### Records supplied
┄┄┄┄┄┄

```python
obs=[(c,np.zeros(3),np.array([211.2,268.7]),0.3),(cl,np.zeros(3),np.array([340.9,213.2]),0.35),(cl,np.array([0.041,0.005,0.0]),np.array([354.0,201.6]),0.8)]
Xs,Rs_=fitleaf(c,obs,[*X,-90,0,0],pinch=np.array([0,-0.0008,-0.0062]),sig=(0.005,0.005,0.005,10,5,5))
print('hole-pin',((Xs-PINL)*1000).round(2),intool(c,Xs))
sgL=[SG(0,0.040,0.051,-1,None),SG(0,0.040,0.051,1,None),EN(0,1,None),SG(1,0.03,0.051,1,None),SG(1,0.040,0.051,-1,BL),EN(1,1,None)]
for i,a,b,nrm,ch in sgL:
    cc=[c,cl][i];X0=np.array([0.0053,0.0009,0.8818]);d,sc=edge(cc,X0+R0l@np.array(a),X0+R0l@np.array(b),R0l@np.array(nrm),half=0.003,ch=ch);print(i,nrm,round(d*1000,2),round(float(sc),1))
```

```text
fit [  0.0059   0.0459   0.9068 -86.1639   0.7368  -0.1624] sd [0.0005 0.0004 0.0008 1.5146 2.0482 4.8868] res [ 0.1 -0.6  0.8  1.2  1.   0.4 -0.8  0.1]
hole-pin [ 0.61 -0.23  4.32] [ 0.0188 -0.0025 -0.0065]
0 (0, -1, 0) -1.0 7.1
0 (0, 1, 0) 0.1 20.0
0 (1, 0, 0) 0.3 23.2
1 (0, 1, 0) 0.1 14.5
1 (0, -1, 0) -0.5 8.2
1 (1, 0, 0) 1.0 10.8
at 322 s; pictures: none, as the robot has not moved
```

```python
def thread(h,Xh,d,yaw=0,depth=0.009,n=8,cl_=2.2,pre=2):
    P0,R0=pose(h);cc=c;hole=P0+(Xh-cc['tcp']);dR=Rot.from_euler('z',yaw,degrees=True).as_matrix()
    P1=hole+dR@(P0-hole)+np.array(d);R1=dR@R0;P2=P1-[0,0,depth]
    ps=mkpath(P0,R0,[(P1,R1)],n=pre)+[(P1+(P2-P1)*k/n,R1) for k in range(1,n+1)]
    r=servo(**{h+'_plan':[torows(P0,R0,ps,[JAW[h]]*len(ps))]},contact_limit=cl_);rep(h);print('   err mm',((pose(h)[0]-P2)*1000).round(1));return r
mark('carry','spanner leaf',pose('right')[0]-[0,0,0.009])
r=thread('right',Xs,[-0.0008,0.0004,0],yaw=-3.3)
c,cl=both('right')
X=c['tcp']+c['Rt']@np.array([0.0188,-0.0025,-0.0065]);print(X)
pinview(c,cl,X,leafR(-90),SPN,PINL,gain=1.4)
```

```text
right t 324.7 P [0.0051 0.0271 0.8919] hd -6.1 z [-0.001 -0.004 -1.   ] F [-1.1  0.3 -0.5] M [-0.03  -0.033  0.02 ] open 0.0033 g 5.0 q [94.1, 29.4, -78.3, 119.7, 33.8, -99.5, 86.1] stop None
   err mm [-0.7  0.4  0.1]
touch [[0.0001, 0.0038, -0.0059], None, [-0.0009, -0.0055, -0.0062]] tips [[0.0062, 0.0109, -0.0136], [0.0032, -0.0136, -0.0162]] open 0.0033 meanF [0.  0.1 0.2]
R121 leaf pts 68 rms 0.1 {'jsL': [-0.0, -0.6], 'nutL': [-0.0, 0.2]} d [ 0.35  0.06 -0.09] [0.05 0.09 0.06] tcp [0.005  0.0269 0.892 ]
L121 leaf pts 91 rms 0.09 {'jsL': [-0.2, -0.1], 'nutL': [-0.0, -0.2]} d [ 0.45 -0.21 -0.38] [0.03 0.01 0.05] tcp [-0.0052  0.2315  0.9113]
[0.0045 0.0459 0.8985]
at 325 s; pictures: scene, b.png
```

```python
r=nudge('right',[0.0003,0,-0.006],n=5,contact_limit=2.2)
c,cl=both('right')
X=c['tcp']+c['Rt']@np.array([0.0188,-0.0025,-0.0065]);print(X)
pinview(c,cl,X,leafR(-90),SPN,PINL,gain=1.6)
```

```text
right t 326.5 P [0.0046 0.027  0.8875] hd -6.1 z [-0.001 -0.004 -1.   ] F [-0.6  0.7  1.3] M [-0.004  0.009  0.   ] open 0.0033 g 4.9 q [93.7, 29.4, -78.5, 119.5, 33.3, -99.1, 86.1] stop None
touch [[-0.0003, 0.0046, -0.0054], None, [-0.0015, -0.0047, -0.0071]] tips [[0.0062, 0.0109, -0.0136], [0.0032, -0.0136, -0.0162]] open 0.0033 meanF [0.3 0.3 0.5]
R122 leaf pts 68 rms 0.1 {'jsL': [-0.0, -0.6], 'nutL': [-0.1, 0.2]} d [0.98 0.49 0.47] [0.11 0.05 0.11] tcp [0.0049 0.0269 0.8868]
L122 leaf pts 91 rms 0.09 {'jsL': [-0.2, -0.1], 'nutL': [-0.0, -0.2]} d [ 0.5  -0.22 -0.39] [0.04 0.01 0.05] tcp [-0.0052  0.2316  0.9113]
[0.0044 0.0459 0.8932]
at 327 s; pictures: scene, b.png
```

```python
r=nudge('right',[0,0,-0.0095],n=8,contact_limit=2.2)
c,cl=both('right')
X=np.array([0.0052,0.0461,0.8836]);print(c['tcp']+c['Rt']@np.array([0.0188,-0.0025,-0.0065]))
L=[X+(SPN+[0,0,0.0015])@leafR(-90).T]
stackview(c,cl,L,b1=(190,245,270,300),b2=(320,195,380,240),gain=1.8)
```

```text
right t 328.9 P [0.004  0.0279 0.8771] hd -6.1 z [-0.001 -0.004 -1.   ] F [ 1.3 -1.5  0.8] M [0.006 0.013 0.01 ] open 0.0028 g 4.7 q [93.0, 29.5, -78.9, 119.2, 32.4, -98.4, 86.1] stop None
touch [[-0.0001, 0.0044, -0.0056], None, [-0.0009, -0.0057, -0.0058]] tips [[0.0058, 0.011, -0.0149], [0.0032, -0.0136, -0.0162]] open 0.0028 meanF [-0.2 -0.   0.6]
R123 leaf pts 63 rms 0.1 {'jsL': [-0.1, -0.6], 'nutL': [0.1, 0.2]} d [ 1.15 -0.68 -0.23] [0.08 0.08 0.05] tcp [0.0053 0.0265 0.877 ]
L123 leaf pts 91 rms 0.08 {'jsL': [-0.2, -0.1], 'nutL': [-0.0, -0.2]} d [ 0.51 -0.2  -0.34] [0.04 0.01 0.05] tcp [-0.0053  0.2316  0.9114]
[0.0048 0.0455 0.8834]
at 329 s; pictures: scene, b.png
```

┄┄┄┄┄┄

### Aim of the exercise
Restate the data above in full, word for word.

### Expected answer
```python
obs=[(c,np.zeros(3),np.array([211.2,268.7]),0.3),(cl,np.zeros(3),np.array([340.9,213.2]),0.35),(cl,np.array([0.041,0.005,0.0]),np.array([354.0,201.6]),0.8)]
Xs,Rs_=fitleaf(c,obs,[*X,-90,0,0],pinch=np.array([0,-0.0008,-0.0062]),sig=(0.005,0.005,0.005,10,5,5))
print('hole-pin',((Xs-PINL)*1000).round(2),intool(c,Xs))
sgL=[SG(0,0.040,0.051,-1,None),SG(0,0.040,0.051,1,None),EN(0,1,None),SG(1,0.03,0.051,1,None),SG(1,0.040,0.051,-1,BL),EN(1,1,None)]
for i,a,b,nrm,ch in sgL:
    cc=[c,cl][i];X0=np.array([0.0053,0.0009,0.8818]);d,sc=edge(cc,X0+R0l@np.array(a),X0+R0l@np.array(b),R0l@np.array(nrm),half=0.003,ch=ch);print(i,nrm,round(d*1000,2),round(float(sc),1))
```

```text
fit [  0.0059   0.0459   0.9068 -86.1639   0.7368  -0.1624] sd [0.0005 0.0004 0.0008 1.5146 2.0482 4.8868] res [ 0.1 -0.6  0.8  1.2  1.   0.4 -0.8  0.1]
hole-pin [ 0.61 -0.23  4.32] [ 0.0188 -0.0025 -0.0065]
0 (0, -1, 0) -1.0 7.1
0 (0, 1, 0) 0.1 20.0
0 (1, 0, 0) 0.3 23.2
1 (0, 1, 0) 0.1 14.5
1 (0, -1, 0) -0.5 8.2
1 (1, 0, 0) 1.0 10.8
at 322 s; pictures: none, as the robot has not moved
```

```python
def thread(h,Xh,d,yaw=0,depth=0.009,n=8,cl_=2.2,pre=2):
    P0,R0=pose(h);cc=c;hole=P0+(Xh-cc['tcp']);dR=Rot.from_euler('z',yaw,degrees=True).as_matrix()
    P1=hole+dR@(P0-hole)+np.array(d);R1=dR@R0;P2=P1-[0,0,depth]
    ps=mkpath(P0,R0,[(P1,R1)],n=pre)+[(P1+(P2-P1)*k/n,R1) for k in range(1,n+1)]
    r=servo(**{h+'_plan':[torows(P0,R0,ps,[JAW[h]]*len(ps))]},contact_limit=cl_);rep(h);print('   err mm',((pose(h)[0]-P2)*1000).round(1));return r
mark('carry','spanner leaf',pose('right')[0]-[0,0,0.009])
r=thread('right',Xs,[-0.0008,0.0004,0],yaw=-3.3)
c,cl=both('right')
X=c['tcp']+c['Rt']@np.array([0.0188,-0.0025,-0.0065]);print(X)
pinview(c,cl,X,leafR(-90),SPN,PINL,gain=1.4)
```

```text
right t 324.7 P [0.0051 0.0271 0.8919] hd -6.1 z [-0.001 -0.004 -1.   ] F [-1.1  0.3 -0.5] M [-0.03  -0.033  0.02 ] open 0.0033 g 5.0 q [94.1, 29.4, -78.3, 119.7, 33.8, -99.5, 86.1] stop None
   err mm [-0.7  0.4  0.1]
touch [[0.0001, 0.0038, -0.0059], None, [-0.0009, -0.0055, -0.0062]] tips [[0.0062, 0.0109, -0.0136], [0.0032, -0.0136, -0.0162]] open 0.0033 meanF [0.  0.1 0.2]
R121 leaf pts 68 rms 0.1 {'jsL': [-0.0, -0.6], 'nutL': [-0.0, 0.2]} d [ 0.35  0.06 -0.09] [0.05 0.09 0.06] tcp [0.005  0.0269 0.892 ]
L121 leaf pts 91 rms 0.09 {'jsL': [-0.2, -0.1], 'nutL': [-0.0, -0.2]} d [ 0.45 -0.21 -0.38] [0.03 0.01 0.05] tcp [-0.0052  0.2315  0.9113]
[0.0045 0.0459 0.8985]
at 325 s; pictures: scene, b.png
```

```python
r=nudge('right',[0.0003,0,-0.006],n=5,contact_limit=2.2)
c,cl=both('right')
X=c['tcp']+c['Rt']@np.array([0.0188,-0.0025,-0.0065]);print(X)
pinview(c,cl,X,leafR(-90),SPN,PINL,gain=1.6)
```

```text
right t 326.5 P [0.0046 0.027  0.8875] hd -6.1 z [-0.001 -0.004 -1.   ] F [-0.6  0.7  1.3] M [-0.004  0.009  0.   ] open 0.0033 g 4.9 q [93.7, 29.4, -78.5, 119.5, 33.3, -99.1, 86.1] stop None
touch [[-0.0003, 0.0046, -0.0054], None, [-0.0015, -0.0047, -0.0071]] tips [[0.0062, 0.0109, -0.0136], [0.0032, -0.0136, -0.0162]] open 0.0033 meanF [0.3 0.3 0.5]
R122 leaf pts 68 rms 0.1 {'jsL': [-0.0, -0.6], 'nutL': [-0.1, 0.2]} d [0.98 0.49 0.47] [0.11 0.05 0.11] tcp [0.0049 0.0269 0.8868]
L122 leaf pts 91 rms 0.09 {'jsL': [-0.2, -0.1], 'nutL': [-0.0, -0.2]} d [ 0.5  -0.22 -0.39] [0.04 0.01 0.05] tcp [-0.0052  0.2316  0.9113]
[0.0044 0.0459 0.8932]
at 327 s; pictures: scene, b.png
```

```python
r=nudge('right',[0,0,-0.0095],n=8,contact_limit=2.2)
c,cl=both('right')
X=np.array([0.0052,0.0461,0.8836]);print(c['tcp']+c['Rt']@np.array([0.0188,-0.0025,-0.0065]))
L=[X+(SPN+[0,0,0.0015])@leafR(-90).T]
stackview(c,cl,L,b1=(190,245,270,300),b2=(320,195,380,240),gain=1.8)
```

```text
right t 328.9 P [0.004  0.0279 0.8771] hd -6.1 z [-0.001 -0.004 -1.   ] F [ 1.3 -1.5  0.8] M [0.006 0.013 0.01 ] open 0.0028 g 4.7 q [93.0, 29.5, -78.9, 119.2, 32.4, -98.4, 86.1] stop None
touch [[-0.0001, 0.0044, -0.0056], None, [-0.0009, -0.0057, -0.0058]] tips [[0.0058, 0.011, -0.0149], [0.0032, -0.0136, -0.0162]] open 0.0028 meanF [-0.2 -0.   0.6]
R123 leaf pts 63 rms 0.1 {'jsL': [-0.1, -0.6], 'nutL': [0.1, 0.2]} d [ 1.15 -0.68 -0.23] [0.08 0.08 0.05] tcp [0.0053 0.0265 0.877 ]
L123 leaf pts 91 rms 0.08 {'jsL': [-0.2, -0.1], 'nutL': [-0.0, -0.2]} d [ 0.51 -0.2  -0.34] [0.04 0.01 0.05] tcp [-0.0053  0.2316  0.9114]
[0.0048 0.0455 0.8834]
at 329 s; pictures: scene, b.png
```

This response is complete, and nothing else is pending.